Kanye West Teaches Us Fame Begets Fame, In Perpetuity

In 2008, when the artist Vincent Desiderio finally put down the brushes on an 8' x 24' painting he’d been working on for five years, the stock markets were in decline but his cancer was in remission. He’d first shown “Sleep” four years earlier in a solo show at Marlborough, the New York gallery that represents him, and it had sold to Seven Bridges, a foundation in Connecticut, but he’d since taken it back to his studio in Ossining, thinking it was incomplete.

“Sleep” depicted 12 naked figures side by side in a bed (eventually he’d add more); he’d meant for it to represent the nights he lay awake with insomnia during his treatment for nasal cancer, with which he’d been diagnosed in 2000. Upon its initial viewing, critics found it especially breathtaking amid his acclaimed catalogue of slit-throat classical ladies and eyeballs in ring boxes; one favorably compared it to both Jose Saramego’s Blindness and The Last Supper. Another critic evaluated Desiderio’s work as “sharply critical of excesses in contemporary culture, notably the glut of images that people compulsively consume, only to be left hungering for more.”

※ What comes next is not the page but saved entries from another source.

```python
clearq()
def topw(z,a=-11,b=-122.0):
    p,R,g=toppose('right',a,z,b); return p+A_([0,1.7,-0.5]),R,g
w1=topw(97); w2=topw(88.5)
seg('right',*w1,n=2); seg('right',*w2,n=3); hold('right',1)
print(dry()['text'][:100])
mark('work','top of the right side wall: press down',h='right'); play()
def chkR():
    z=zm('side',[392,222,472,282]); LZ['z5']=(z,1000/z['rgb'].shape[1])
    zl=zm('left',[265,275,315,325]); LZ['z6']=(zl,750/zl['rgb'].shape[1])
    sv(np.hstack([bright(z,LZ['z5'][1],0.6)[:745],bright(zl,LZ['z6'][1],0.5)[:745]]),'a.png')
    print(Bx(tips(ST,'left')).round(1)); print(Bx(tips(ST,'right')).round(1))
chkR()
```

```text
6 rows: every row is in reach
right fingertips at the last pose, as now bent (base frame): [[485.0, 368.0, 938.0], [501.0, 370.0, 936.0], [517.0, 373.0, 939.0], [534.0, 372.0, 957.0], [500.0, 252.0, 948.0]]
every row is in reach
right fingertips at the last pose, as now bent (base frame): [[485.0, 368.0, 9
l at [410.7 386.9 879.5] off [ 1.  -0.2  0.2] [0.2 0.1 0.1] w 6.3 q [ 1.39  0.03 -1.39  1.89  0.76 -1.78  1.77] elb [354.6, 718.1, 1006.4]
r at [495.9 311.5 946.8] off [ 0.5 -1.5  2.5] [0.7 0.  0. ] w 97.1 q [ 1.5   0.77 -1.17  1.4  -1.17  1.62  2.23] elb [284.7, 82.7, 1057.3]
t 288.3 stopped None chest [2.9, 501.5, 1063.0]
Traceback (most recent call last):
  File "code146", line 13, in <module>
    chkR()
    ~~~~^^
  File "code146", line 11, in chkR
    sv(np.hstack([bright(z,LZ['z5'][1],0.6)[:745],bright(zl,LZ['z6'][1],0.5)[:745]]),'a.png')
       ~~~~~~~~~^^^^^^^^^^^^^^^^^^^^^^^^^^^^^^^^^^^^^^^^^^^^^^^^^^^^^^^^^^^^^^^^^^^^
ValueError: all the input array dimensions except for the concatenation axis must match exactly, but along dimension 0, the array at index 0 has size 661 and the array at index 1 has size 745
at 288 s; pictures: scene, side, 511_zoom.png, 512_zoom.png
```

As you surely know by now, Kanye West views this hunger from the other side of the mirror in the video for “Famous,” which riffs on Desiderio’s masterwork but replaces the peaceful anons in the painting with wax approximations of some of the world’s best-known political and cultural figures. In casting his friends and enemies as “nude” participants peacefully sleeping in a bed—really, there’s an interlude in which everyone is snoring, the type of video installation you’d have seen in a super edgy gallery in 1984—West suggests they’re both impervious to their own renown and united in their innocence, sleeping avatars strung up in the Matrix.

And in attaching himself to Desiderio, who’s considered a master at his craft, West is trying to convince us that this artistic gesture holds some deeper meaning, rather than simply being a sample or a remix of a famous painting.

A remix is fine! It’s a cornerstone of hip-hop! But his depiction is, at once, both noble in its efforts and total bullshit. We’re forever glued to West’s stone-faced visage because of his clear brilliance, cyclical overemphasis of his own persecution, and never-ending success—just today, he announced an industry-upheaving deal with Adidas that will expand his design aspirations and place Yeezy-branded brick-and-mortar shops; his ability to sell namesake items has boosted Adidas’s income and there’s a future in that. But with the “Famous” visuals, he seems to imply that his sleeping beauties are not complicit in their own celebrity, an ironic thesis in a video that imagines his ex-girlfriend in bed with Bill Cosby and George W. Bush. “It’s a comment on fame,” he told Vanity Fair, cannily. Just as, perhaps, Genesis’s 1986 video “Land of Confusion” was a similar comment on fame.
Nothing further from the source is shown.